“Did you find in the North any such animosity existing towards the people of the South?”

“Very little; and there was this difference: In the North it is only a few ignorant people, of the poorer class, who hate the South: I believe the mass of the Northern people, while they hate treason and rebellion, have only kind feelings towards the Southern people. But with us it is the wealthy and influential class that hates the North, while only the poor whites and negroes have any loyalty at heart. I wish,” he added, “that for every Northern man now settling in the South, a Southern man would go into business at the North, and see for himself, as I have done, just what sort of people and institutions we have all our lives been taught to misunderstand and slander.”

The editors of the southern half of the State were nearly all disloyal, judged by their prints. The same may be said of the ministers of the aristocratic churches, judged by their words and works.

There is a wide difference between the people of Northern and Southern Alabama. The inhabitants of many of the upper counties were as loyal as those of East Tennessee. In some it was necessary for the Davis government to maintain a cavalry force in order to keep the people in subjection. Such a county was Randolph, whose inhabitants were as strongly opposed to secession, as those of Chambers County, its next neighbor on the South, were in favor of it.

“The commanders discriminated in their foraging against the Union people. The fact that a man was absent in the service of the United States, or was opposed to the rebellion, was deemed a sufficient warrant to take the last piece of meat from his smoke-house, and the last ear of corn and bundle of fodder from his barns, leaving his family to starve. Randolph alone furnished nearly five hundred men who actually took up arms in the service of the United States, enlisting in whatever organization they found convenient as they made their escape from the Rebel conscripting officers into our lines. Their graves are upon every battle-field, attesting their bravery, their patriotism, and their sacrifices.”

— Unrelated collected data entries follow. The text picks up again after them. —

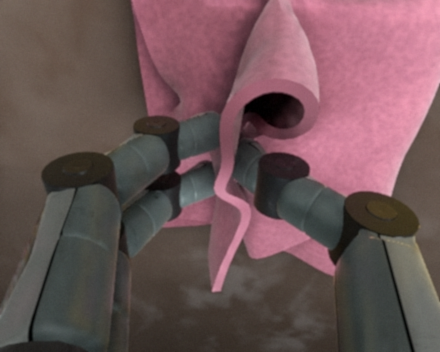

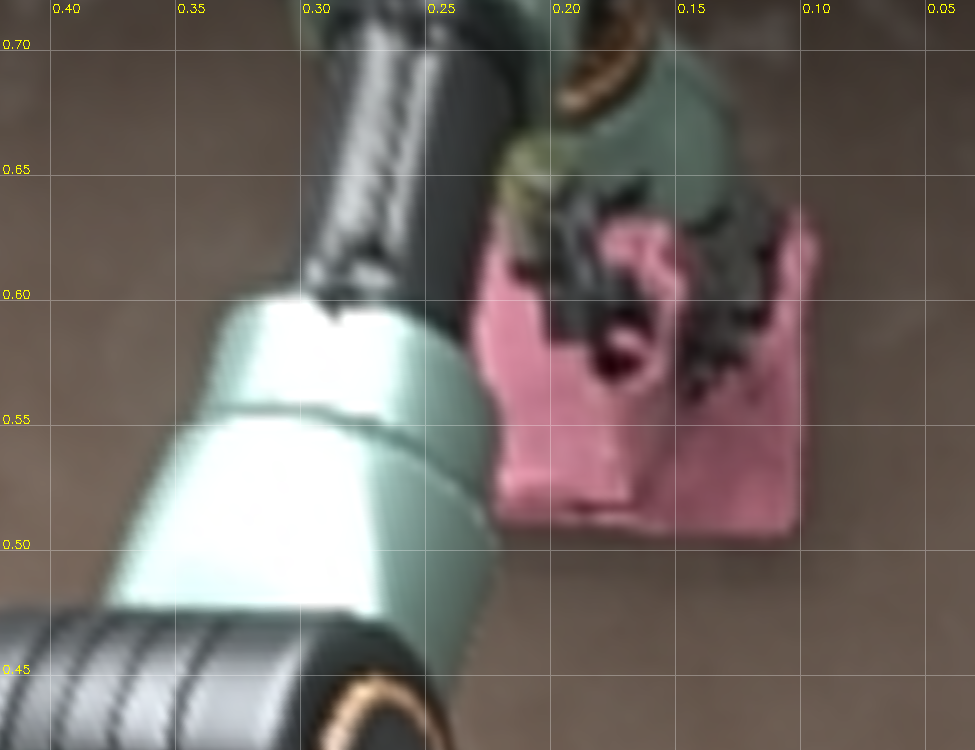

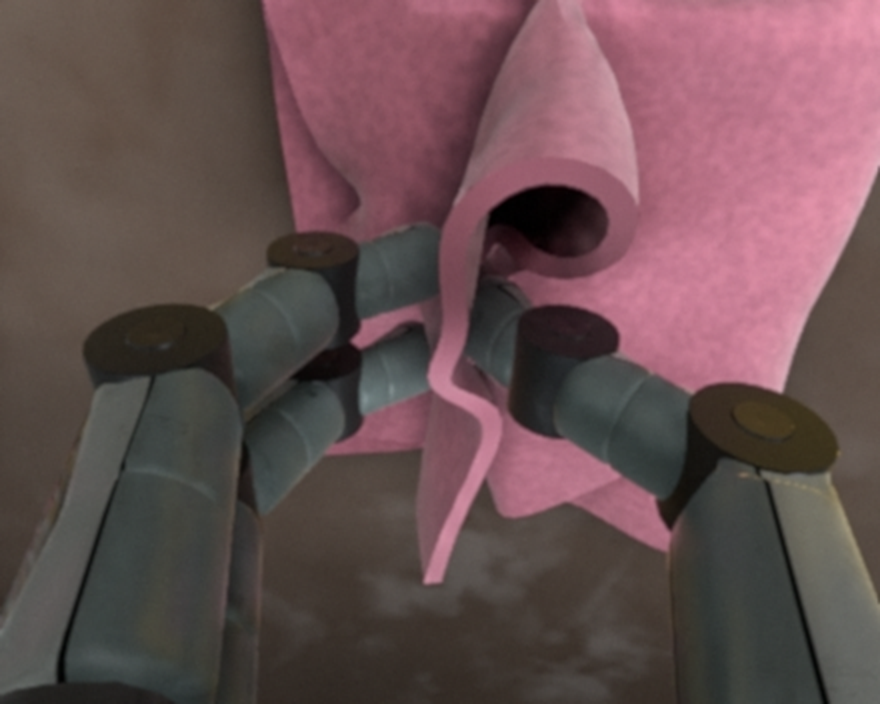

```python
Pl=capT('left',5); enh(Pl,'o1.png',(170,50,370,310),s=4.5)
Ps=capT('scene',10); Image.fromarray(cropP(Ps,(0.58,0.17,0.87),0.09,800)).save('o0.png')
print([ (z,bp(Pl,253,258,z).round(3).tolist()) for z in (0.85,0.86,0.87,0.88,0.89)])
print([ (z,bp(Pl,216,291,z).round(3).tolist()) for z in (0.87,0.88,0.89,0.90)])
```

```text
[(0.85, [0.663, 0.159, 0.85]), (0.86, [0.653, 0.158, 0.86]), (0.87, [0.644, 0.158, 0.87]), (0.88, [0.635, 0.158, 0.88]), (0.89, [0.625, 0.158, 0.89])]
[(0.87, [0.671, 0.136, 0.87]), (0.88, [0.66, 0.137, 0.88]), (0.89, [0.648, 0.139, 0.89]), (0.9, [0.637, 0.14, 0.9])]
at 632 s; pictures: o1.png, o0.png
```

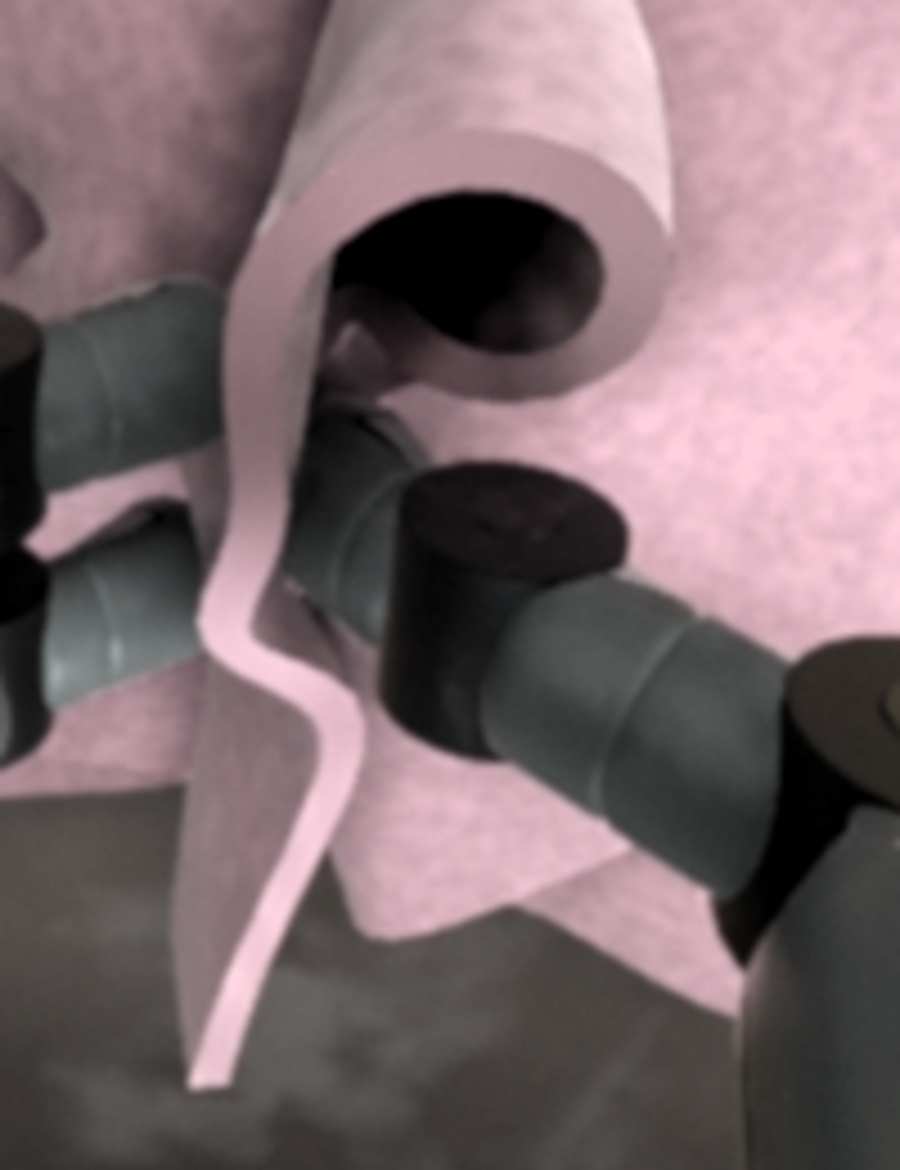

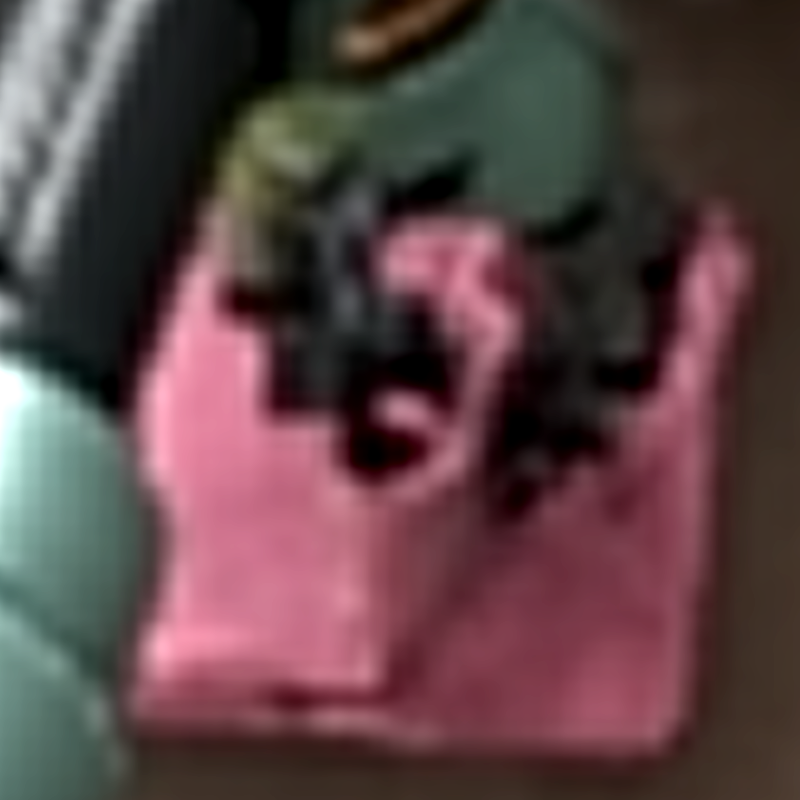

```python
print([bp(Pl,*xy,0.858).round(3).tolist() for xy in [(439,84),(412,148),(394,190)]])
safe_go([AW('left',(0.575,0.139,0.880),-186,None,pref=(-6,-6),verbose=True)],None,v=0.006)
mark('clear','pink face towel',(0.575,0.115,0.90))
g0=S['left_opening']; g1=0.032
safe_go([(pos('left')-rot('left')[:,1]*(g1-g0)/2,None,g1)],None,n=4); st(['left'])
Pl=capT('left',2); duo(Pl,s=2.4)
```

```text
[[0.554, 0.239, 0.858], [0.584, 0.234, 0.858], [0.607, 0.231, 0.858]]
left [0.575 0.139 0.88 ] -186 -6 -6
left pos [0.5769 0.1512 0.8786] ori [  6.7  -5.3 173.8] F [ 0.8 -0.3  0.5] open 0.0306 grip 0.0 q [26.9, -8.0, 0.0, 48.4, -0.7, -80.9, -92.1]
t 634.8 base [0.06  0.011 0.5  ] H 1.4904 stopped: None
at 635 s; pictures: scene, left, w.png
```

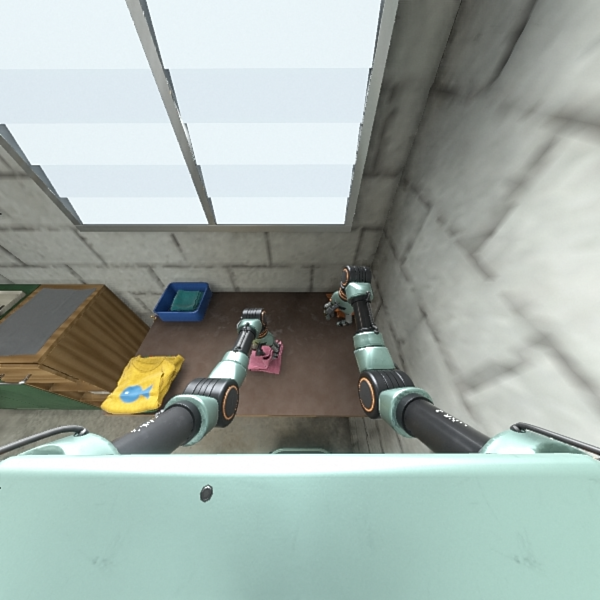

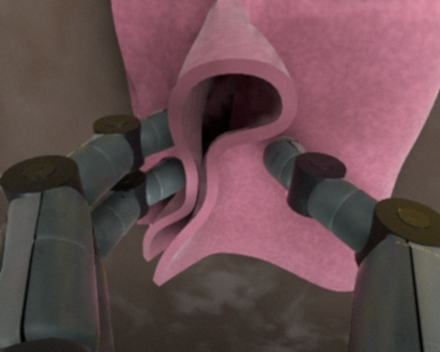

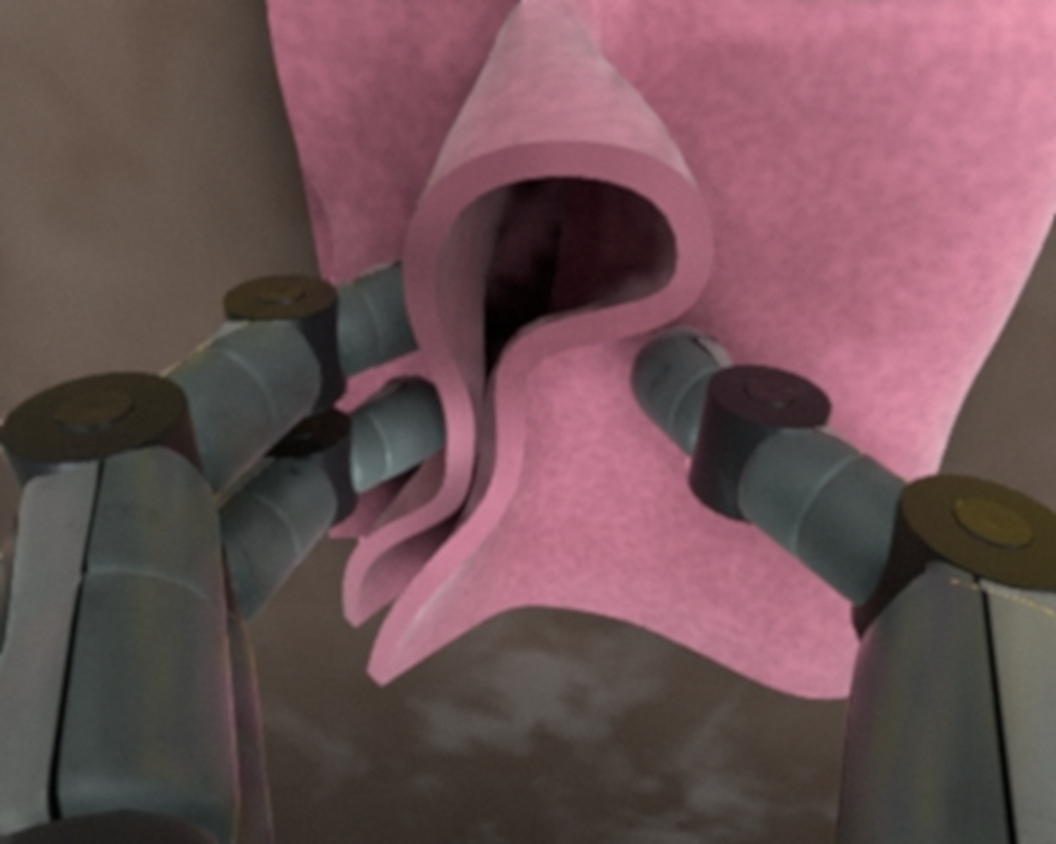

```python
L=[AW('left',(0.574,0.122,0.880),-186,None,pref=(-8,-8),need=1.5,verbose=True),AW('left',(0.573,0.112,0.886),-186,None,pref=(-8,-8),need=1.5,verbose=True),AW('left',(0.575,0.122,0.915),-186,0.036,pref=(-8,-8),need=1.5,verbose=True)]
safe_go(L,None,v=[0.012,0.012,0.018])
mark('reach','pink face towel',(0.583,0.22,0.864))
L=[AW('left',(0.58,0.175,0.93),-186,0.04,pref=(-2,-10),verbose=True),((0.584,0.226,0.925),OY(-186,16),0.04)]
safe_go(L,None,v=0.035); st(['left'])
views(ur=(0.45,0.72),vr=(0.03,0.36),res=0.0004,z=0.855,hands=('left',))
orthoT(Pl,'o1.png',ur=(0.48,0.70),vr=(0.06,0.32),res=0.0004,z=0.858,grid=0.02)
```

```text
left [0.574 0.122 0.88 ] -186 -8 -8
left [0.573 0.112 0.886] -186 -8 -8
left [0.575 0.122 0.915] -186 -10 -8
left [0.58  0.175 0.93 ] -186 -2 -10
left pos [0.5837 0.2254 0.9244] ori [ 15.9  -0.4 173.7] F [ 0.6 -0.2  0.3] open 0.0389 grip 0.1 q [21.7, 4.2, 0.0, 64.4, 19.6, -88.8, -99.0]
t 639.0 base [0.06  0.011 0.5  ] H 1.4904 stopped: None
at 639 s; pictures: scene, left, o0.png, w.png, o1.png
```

Thus wrote, in a private letter to General Swayne, Lieutenant R. T. Smith, himself a loyal Alabamian who served in the Union army. The county was impoverished by the absence of its men in both armies, and by the troopers who preyed upon it. There was still great suffering at the time of my visit.

“Much destitution also exists,” said the lieutenant, “among the families of the late Rebels; for the soldiery, who had come in the beginning partly at their instance, consumed their substance when the means of the Union people were exhausted. Like Actæon, they were eaten by their own dogs.”

“It is a common, an every-day sight in Randolph County, to see women and children, most of whom were formerly in good circumstances, begging for bread from door to door. They must have immediate help, or perish. Fifteen hundred families, embracing five thousand persons, are in need of immediate aid.” This was in January, 1866.

The destitution here described was not confined to a portion of the country, nor was it a new thing. In 1863, the shortness of the crops, the depreciation of the currency, and the consequent high prices of provisions, produced a famine among the poorer classes. The families of soldiers, fighting the battles of a confederacy which paid them in worthless paper, were left to suffer the extremes of want, while many, who helped to bring on the war, were growing rich by speculating upon the misery it occasioned. In Mobile there were insurrections of women, driven by starvation to acts of public violence. The State was finally awakened to the necessity of ameliorating these sufferings; and during the last year of the war it fed with meal and salt one hundred and forty thousand white paupers.

This charity, inherited, in a manner, by the government which feeds the enemy it subjugates, was continued, after the war had closed, with the aid of the United States Commissary Department. At the same time the emancipation of four hundred and fifty thousand slaves,—nearly half the population of the State,—threw a large number of black paupers upon the community.